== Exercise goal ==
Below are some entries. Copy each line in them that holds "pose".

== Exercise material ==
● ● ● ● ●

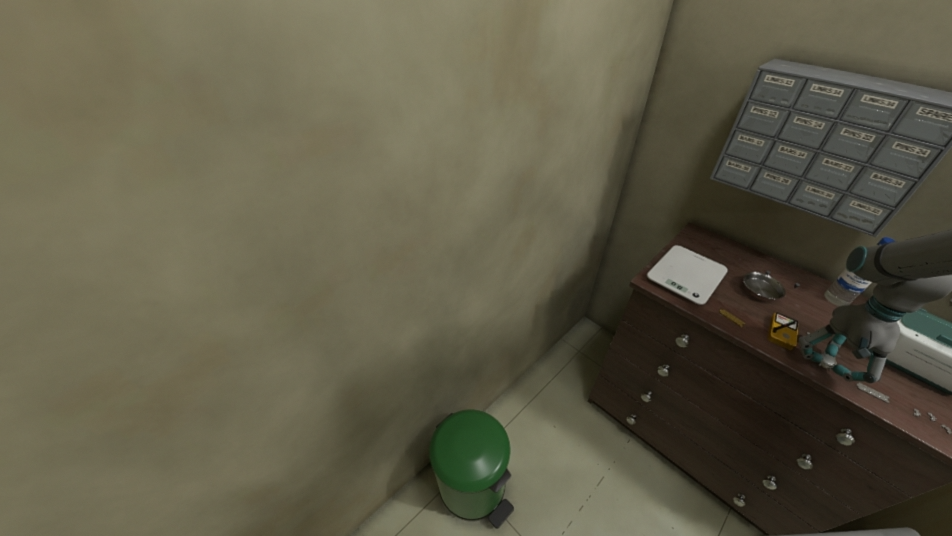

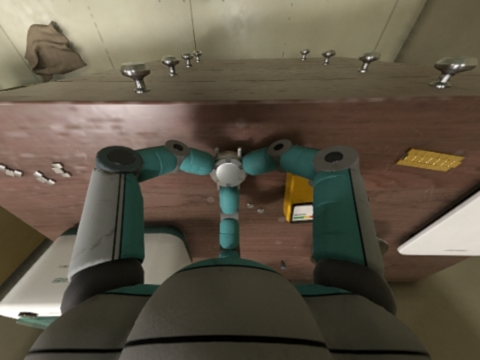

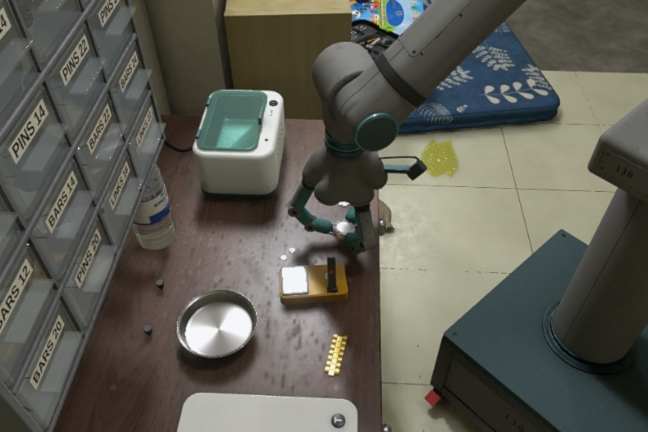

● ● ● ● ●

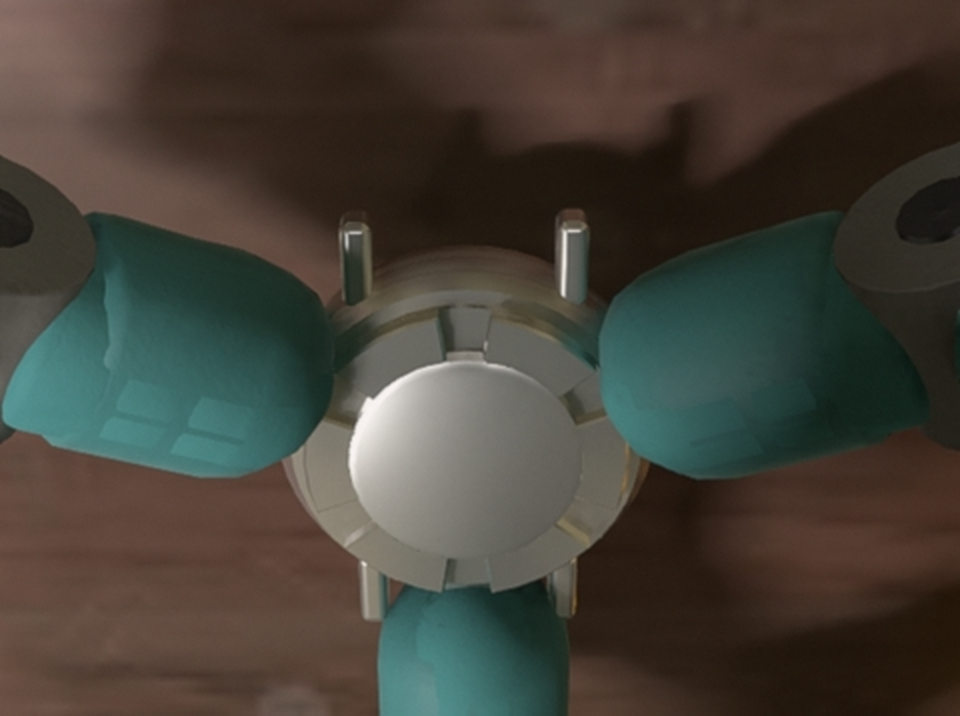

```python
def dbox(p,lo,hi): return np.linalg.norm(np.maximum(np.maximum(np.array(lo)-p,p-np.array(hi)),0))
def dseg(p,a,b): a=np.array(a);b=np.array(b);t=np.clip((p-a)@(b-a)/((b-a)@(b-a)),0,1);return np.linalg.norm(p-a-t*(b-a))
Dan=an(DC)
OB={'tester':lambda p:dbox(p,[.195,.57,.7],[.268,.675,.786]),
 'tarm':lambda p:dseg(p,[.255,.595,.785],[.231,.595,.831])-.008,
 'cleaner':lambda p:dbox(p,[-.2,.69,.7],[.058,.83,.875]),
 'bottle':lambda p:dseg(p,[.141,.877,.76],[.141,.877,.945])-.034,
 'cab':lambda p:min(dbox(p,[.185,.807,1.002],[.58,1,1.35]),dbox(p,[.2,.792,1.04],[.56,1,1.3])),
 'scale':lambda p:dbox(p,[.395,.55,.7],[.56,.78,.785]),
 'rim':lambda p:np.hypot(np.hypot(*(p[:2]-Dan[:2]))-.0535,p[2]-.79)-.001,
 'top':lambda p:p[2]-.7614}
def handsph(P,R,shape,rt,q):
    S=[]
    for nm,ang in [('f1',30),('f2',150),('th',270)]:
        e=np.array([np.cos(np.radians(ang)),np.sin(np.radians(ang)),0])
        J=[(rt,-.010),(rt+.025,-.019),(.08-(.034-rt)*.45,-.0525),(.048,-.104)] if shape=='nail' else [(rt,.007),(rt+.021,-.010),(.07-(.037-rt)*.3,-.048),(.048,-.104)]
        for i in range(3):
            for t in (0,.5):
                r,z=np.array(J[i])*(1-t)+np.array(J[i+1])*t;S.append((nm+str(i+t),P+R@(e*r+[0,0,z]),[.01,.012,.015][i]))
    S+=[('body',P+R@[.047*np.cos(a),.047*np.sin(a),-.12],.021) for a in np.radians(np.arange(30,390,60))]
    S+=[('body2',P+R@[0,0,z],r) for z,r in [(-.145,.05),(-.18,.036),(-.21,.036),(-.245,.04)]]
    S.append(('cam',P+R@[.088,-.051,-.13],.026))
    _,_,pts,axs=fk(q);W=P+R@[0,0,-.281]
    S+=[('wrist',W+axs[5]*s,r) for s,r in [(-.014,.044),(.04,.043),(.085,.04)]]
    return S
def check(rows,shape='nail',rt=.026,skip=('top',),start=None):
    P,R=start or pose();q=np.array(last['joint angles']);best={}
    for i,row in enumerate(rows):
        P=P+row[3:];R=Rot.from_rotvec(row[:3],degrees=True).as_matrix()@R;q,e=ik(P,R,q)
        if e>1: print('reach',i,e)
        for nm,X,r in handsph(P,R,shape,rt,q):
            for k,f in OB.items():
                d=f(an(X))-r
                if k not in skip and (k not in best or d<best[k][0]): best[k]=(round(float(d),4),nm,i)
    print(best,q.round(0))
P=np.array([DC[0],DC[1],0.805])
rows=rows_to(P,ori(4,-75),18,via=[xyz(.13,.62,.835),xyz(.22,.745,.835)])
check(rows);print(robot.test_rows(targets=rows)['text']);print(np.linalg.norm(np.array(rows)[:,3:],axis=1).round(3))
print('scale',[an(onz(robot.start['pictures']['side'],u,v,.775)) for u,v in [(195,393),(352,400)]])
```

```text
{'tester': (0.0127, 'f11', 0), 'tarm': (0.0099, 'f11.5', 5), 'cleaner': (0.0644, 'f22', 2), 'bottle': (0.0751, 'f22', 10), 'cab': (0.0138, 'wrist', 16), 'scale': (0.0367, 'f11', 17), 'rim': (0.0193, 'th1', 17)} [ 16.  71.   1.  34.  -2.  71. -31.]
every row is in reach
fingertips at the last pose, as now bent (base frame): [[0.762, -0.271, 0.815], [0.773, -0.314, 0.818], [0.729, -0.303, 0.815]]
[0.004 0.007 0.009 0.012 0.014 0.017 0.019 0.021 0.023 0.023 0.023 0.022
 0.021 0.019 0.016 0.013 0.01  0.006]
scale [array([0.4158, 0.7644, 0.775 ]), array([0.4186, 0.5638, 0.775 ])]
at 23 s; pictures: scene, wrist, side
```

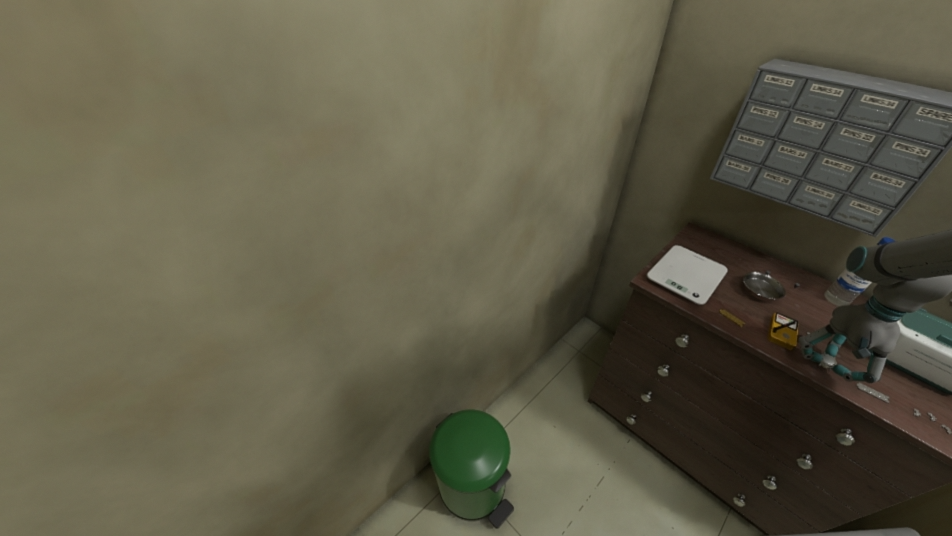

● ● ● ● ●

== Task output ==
    P,R=start or pose();q=np.array(last['joint angles']);best={}
fingertips at the last pose, as now bent (base frame): [[0.762, -0.271, 0.815], [0.773, -0.314, 0.818], [0.729, -0.303, 0.815]]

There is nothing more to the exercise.